Задыхаясь от волнения, твой отец сначала не мог вымолвить ни слова. Реноден же растроганным голосом произнес: «Я ожидал этого от вас».
Сказав это, он покачал головой. «Только, пожертвовав приданым, с чем же вы пойдете замуж?»
В подобных обстоятельствах простительно было солгать. Стараясь придать своему голосу искренности, я твердо проговорила: «Я питаю к браку глубокое отвращение». По лицу Ренодена я поняла, что он мне не поверил. Он, казалось, готов был опровергнуть мои слова, но внезапная мысль остановила его. Он вдруг повернулся к брату и спросил: «Что ты скажешь на это?» — «Я никогда не позволю, чтобы сестра лишилась всего ради меня!» — горячо воскликнул Морер. «В таком случае чем же ты заплатишь?» — холодно спросил наш друг, к величайшему моему удивлению, так как я ожидала, что он одобрит решимость твоего отца. «Я еще молод. Положение мое может улучшиться. Ценой великих лишений я заплачу…» — «Заплатишь сто девяносто две тысячи франков?» — с иронией заметил Реноден. «Да, пусть мне придется умереть на работе, но я расквитаюсь с Бержероном… Он, хотя бы из осторожности, даст мне время».
Реноден пожал плечами. «Это заблуждение! — сказал он. — Выслушай меня хорошенько: в тот день, как этот бездельник нацелился на приданое твоей сестры и приготовил тебе ловушку, в которую ты попался, он рассчитывал на немедленную уплату.
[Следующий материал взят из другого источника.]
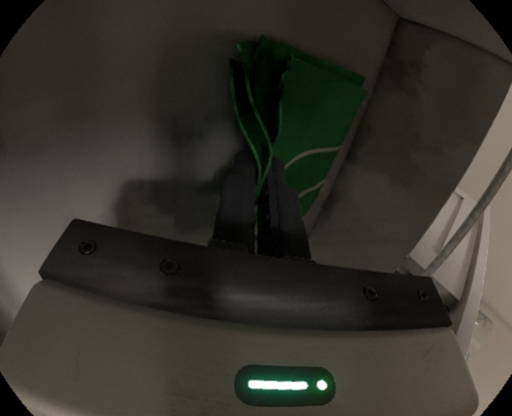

Доказательством может служить то, что эти деньги он должен немедленно представить как свое личное имущество богатой вдове, которой он сделал предложение. И вот, когда он так нуждается в деньгах твоей сестры, ты будешь просить его об отсрочке! Полно! Такой неудачи он не потерпит. Если его женитьба расстроится, он в бешенстве сыграет с тобой такую штуку, от которой погибнут и твоя честь, и положение. Ты дал ему в руки слишком опасное оружие».
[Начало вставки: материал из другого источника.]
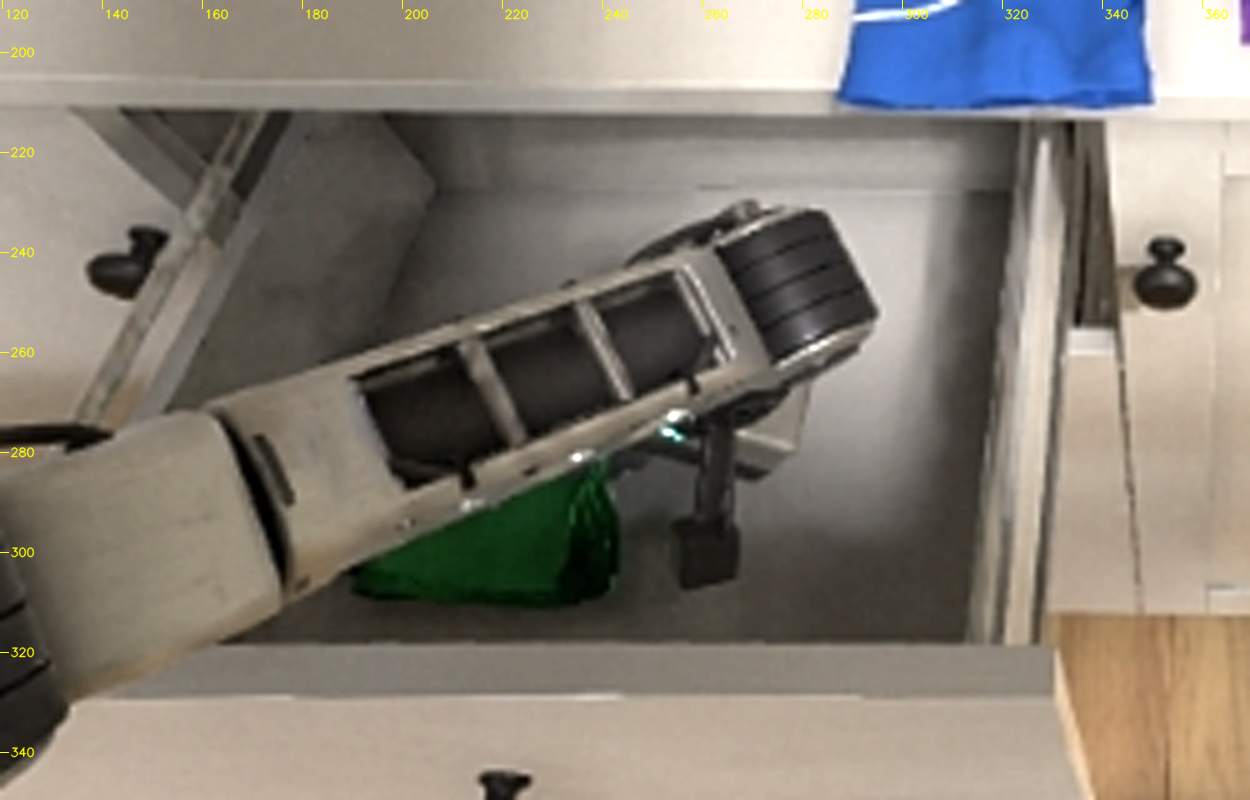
Потом Реноден обратился ко мне: «Вы действительно решились, дитя мое, пожертвовать капиталом, который должен быть выдан вам через несколько дней?» — «Твердо решилась». — «Подумайте хорошенько о том, что, потеряв приданое, вы не сможете выйти замуж». — «Я питаю отвращение к замужеству», — повторила я.
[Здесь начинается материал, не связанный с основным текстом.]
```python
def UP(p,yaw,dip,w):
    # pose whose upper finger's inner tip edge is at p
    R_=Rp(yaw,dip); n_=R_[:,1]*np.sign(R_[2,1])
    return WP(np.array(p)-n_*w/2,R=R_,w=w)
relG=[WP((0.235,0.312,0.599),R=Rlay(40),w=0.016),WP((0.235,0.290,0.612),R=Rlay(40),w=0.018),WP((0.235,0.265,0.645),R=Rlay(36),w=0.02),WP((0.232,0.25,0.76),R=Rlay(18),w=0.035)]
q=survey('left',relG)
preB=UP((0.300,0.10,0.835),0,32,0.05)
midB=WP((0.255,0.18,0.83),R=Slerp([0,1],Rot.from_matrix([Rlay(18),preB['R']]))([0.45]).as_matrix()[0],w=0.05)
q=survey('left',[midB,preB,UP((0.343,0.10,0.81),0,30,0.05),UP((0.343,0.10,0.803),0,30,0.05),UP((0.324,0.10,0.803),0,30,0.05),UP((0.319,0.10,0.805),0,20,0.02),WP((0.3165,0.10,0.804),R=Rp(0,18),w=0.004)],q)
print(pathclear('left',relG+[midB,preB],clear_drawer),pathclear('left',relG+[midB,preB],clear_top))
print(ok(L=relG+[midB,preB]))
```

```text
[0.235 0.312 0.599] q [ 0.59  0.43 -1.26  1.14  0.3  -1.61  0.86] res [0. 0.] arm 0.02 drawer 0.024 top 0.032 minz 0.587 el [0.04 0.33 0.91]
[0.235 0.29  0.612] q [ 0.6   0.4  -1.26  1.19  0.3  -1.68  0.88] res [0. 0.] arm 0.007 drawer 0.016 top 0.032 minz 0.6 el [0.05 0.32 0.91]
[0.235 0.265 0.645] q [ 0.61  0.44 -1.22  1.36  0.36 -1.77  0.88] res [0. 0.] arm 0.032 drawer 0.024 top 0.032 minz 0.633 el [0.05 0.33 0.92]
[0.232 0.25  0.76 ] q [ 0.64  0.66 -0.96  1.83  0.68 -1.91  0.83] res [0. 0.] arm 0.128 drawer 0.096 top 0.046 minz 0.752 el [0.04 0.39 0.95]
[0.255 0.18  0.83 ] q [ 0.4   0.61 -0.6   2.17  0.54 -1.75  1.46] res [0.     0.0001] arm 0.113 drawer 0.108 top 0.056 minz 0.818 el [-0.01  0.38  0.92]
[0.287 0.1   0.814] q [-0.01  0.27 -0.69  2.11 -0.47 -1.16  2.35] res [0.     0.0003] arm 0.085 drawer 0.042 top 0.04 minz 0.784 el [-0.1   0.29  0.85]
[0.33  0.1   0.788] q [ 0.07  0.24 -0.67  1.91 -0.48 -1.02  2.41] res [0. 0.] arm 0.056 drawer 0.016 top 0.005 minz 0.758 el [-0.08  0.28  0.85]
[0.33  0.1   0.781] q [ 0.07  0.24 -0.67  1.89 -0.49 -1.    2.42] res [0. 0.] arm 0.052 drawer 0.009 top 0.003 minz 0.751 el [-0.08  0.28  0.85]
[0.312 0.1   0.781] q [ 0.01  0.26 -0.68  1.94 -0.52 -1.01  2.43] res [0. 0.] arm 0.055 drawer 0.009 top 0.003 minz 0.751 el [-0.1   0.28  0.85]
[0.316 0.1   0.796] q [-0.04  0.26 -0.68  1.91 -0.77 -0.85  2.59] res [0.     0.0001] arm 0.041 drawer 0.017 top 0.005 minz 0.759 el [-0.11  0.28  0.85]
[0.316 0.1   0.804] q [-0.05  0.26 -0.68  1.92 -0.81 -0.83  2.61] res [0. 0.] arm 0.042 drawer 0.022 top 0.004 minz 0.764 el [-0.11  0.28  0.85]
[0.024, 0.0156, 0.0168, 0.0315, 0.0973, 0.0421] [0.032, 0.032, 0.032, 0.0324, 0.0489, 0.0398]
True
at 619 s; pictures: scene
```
Уверенный, что я лгу, Реноден приблизился ко мне и шепнул на ухо: «Вы мужественная девушка». Потом, вернувшись к брату, заявил: «Плати… плати тотчас… лучше сегодня, чем завтра. Расписка должна как можно скорее вернуться в твои руки», — проговорил он отрывисто.
«Нужно заплатить», — твердо сказала я.
Сопротивление, которое собирался выказать мой брат, Реноден пресек следующими словами: «Да, заплатить… хотя бы для того, чтобы отомстить впоследствии, взять реванш». — «Реванш? Какой?» — спросила я. «О, я еще не знаю… но убежден, что случай для реванша представится… Надо уметь ждать». После этих слов он ушел.